イタリア人が普段やっている「今日から出来る30のアクション」を読者一人一人が実行すれば、
日本社会をより幸せに生きる社会にみんなで変えられる、そんな本をいま一冊にまとめています。
1992年に渡伊してから16年、私はフィレンツェで暮らしました。
日本でトスカーナブームが起きた頃、雑誌や出版社からの取材依頼が相次ぎ、現地コーディネーターとして数多くの撮影に携わりました。『25ans』(アシェット婦人画報社)のフェラガモ宮殿でのタレント撮影もそのひとつです。イタリアの上流階級の邸宅でのファッション撮影の際、日本人クルーとイタリア人スタッフの仕事に対する緊張感がまるで違うという体験をしました。
帰国後は会員制の文化サロンを立ち上げ、14年にわたって主宰しています。ワイン片手のイタリア語講座、イタリア人シェフの料理教室、トスカーナや南イタリア・チレントでのオリーブ収穫や料理体験。イタリアを「知る」のではなく「体験する」場をつくってきました。
2014年、その活動を評価され、湘南T-SITE蔦屋書店のオープニングスタッフとして「食」の本のコンシェルジュに就任。企画したイベントで、2015年度の年間売上1位を獲得しました。本を売る現場に立った経験は、いまも私の中に残っています。

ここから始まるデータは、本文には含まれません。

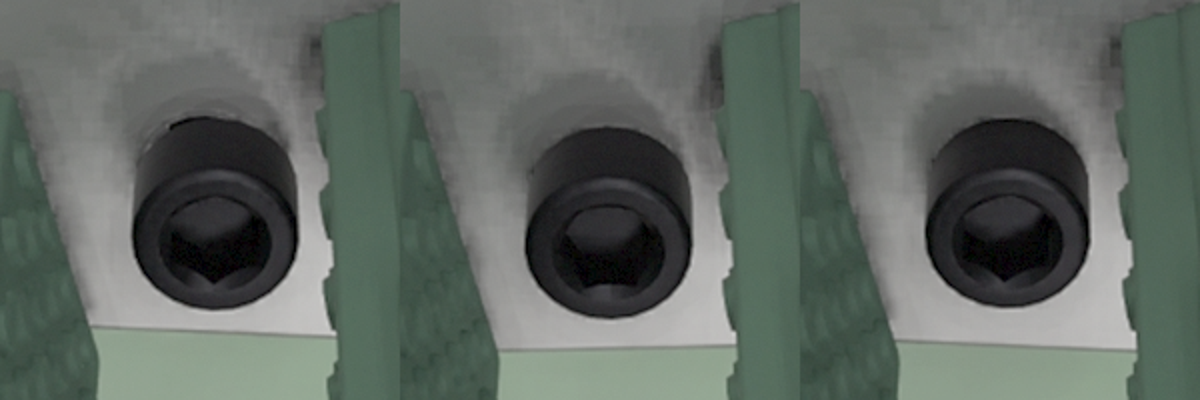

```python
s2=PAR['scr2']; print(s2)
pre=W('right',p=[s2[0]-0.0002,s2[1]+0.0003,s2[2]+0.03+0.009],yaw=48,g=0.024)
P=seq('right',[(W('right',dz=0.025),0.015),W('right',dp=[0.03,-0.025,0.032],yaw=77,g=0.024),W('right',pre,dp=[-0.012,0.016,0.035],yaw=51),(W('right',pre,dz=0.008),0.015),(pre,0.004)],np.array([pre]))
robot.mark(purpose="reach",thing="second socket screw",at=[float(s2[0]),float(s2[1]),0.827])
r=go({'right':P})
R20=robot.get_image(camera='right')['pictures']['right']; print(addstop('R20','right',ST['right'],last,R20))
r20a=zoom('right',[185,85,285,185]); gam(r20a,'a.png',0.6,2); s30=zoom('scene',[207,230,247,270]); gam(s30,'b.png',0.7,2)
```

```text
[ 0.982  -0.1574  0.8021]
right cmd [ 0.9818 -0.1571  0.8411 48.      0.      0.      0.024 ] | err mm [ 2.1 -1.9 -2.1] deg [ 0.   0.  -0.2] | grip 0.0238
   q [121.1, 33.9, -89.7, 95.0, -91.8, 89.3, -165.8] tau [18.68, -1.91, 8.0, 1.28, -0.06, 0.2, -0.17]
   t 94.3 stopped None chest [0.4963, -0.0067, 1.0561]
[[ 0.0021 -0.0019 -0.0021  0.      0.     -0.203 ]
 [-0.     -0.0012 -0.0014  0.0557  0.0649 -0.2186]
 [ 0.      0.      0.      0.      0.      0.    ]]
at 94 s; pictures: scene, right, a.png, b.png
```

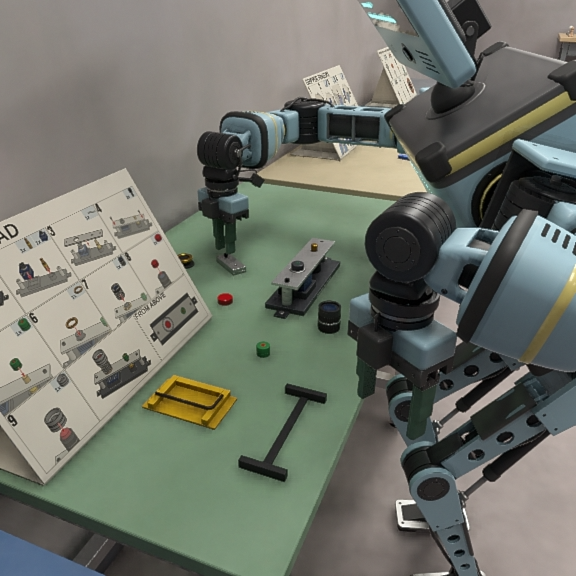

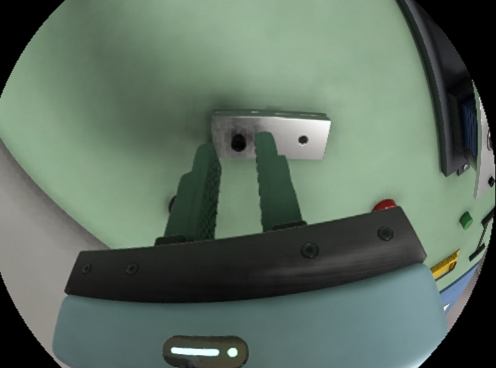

2016年、イタリア映画『Bella Vita』の上映イベントで、映画に使われたワイン「ZIOBAFFA」を飲みながら鑑賞する企画をイタリア側に提案しました。ワイナリーオーナーのピエルジョルジョ・カステッラーニ氏からワイナリーに招待を受け、アディダスのCEOカスパー・ローステッド氏と同席。(両氏は世界的画家 故キースヘリング氏と親友のため交流がある)
驚いたのは、ワイナリーオーナー ピエルジョルジョが、私をアディダスのCEOと同等に扱った事でした。「本物の大物は、人を差別しない。」イタリアという社会の芯を見た気がしました。
その後、ZIOBAFFA(ジオバッファ)日本アンバサダーに任命、
2017年、映画監督ジェーソンバッファ氏来日ワインイベントを南青山にて開催、大成功を収める。
2018年には、雑誌「HONEY」の26ページに及ぶ特集でライターとイタリアへ。
2019年、今上天皇の即位の礼に招待されたイタリア代表団の副リエゾンを務めました。(リエゾンは外務省イタリアミラノ領事官)
2025年には、75歳の建築家であり彫刻家の中山和比古さんの「イタリアの小さな村を車で巡りながら、3か月、暮らすように旅をしたい」という夢に、88日間コーチング伴走をしました。
旅の途中で、頑固だと言われていた中山さんが少しずつ変化、『人は環境が変わり、気づかせる役目の人が伴走すれば何歳からでも変われる。』それを目の前で見た、マジックイタリア88日間でした。
ファッション、出版、食、ワイン、そして外交。イタリア社会のさまざまな層に、私自身の人柄のみで入り込んできました。そしていまも、イタリアで多くの日本人の人生が変わる瞬間に立ち会い続けています。この本に書いていることは、すべてその中で見てきたことです。